Here's a nice 2560x1600 image I found the other day. I thought I had the perfect desktop wallpaper, except there was this unsightly dark rectangle on the left side of the image. I'm the kind of guy who gets irked by dead pixels on my monitors and TVs; I can't enjoy a movie unless the picture is perfect. So, there was no way I could use this wallpaper as is. However, it seemed like such a travesty to waste an otherwise perfectly good image.
First, I tried trusty old Photoshop. I selected the dark rectangle and applied the brightness/contrast filter. But alas, it seemed like no combination of brightness and contrast values did the trick of completely removing the rectangle.
After a little thought, I realized that the dark rectangle is really just a function, mapping the original pixel value to another pixel value. If I knew what that function was, I could apply the inverse function and restore the original pixel values! Finding that function is the tricky part. If I could only get a good sample of original pixel values and corresponding dark pixel values, I could approximate it however. Then it hit me; I could look at the right edge of the dark rectangle. Pixel values generally don't change too much over just a few pixels, so I could take the pixel just to the right of the edge to be the original value and take the pixel just to the left of the edge to be the corresponding dark pixel value! Of course, JPEG artifacts and high texture areas in the image would make the data a bit noisy, but the idea should still work.
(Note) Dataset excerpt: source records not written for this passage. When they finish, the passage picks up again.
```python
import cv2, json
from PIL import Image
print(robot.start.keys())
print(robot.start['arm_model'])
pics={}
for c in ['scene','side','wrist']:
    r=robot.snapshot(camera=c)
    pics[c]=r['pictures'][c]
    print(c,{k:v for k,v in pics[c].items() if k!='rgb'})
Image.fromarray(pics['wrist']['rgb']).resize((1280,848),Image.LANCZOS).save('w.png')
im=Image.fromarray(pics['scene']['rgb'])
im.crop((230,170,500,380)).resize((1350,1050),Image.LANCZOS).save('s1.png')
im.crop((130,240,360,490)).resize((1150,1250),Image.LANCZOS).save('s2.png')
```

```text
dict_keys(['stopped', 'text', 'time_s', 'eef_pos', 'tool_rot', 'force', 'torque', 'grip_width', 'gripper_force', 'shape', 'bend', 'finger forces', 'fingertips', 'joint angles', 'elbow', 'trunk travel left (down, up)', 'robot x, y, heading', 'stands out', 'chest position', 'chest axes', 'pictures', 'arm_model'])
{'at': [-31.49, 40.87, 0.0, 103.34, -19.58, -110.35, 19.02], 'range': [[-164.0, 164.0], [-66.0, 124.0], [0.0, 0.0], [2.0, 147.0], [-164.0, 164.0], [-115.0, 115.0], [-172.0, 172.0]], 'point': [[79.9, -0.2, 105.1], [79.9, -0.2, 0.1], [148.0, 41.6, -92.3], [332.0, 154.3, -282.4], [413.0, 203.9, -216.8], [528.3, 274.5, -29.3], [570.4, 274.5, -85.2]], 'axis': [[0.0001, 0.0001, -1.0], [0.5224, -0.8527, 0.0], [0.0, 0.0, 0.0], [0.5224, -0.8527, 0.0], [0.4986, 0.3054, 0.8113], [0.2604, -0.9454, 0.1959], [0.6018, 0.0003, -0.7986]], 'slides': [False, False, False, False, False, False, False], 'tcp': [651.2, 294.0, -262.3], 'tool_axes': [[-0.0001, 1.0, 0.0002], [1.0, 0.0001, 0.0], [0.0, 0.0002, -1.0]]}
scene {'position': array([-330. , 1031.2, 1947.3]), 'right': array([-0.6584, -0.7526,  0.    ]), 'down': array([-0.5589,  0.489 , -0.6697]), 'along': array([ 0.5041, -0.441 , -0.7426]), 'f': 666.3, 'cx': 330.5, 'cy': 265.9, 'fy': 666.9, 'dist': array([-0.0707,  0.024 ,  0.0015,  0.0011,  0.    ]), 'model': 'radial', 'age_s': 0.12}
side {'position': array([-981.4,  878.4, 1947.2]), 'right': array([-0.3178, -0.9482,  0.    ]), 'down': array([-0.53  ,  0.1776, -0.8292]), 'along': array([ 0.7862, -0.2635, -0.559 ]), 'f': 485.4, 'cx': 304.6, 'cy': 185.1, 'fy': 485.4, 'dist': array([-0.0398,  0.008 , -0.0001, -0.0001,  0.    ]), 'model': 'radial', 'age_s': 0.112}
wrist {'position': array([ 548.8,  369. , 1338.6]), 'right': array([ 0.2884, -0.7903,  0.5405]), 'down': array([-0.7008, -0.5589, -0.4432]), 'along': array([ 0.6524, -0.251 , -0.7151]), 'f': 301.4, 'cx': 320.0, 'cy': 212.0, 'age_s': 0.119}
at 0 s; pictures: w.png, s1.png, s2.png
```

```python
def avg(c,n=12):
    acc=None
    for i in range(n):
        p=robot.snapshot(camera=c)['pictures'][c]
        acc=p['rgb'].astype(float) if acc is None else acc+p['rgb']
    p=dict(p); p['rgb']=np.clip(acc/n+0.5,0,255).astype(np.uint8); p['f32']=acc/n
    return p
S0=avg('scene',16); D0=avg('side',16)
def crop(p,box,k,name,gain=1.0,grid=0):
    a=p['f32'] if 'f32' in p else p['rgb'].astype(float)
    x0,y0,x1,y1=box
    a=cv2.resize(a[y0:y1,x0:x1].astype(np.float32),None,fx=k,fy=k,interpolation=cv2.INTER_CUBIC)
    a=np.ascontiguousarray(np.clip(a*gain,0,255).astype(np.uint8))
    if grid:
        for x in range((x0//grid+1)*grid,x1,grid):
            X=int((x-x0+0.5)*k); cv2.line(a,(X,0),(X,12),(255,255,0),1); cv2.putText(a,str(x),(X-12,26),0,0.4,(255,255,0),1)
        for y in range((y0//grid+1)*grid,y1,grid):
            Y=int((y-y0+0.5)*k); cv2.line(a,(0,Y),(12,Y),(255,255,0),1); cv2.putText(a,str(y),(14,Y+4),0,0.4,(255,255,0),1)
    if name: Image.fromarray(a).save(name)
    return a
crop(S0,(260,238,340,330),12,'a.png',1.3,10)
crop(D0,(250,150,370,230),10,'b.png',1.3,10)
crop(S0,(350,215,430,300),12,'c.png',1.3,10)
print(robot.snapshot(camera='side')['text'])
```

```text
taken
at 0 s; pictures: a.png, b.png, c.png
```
I wrote a quick Java program to get the data. The program went down the edge, making a map from original pixel value to a list of all corresponding dark pixel values. When finished, it would output all the original pixel value it had seen, and the average corresponding dark pixel value. I had it only output the original value if it had seen it at least 3 times (to reduce noise in the data). I then imported the data into Excel, made a scatter chart, and computed a liner regression.
I created another Java program to apply the inverse function to the rectangle. This is the final result. You can still make out the outline of the rectangle, but it's much better than before.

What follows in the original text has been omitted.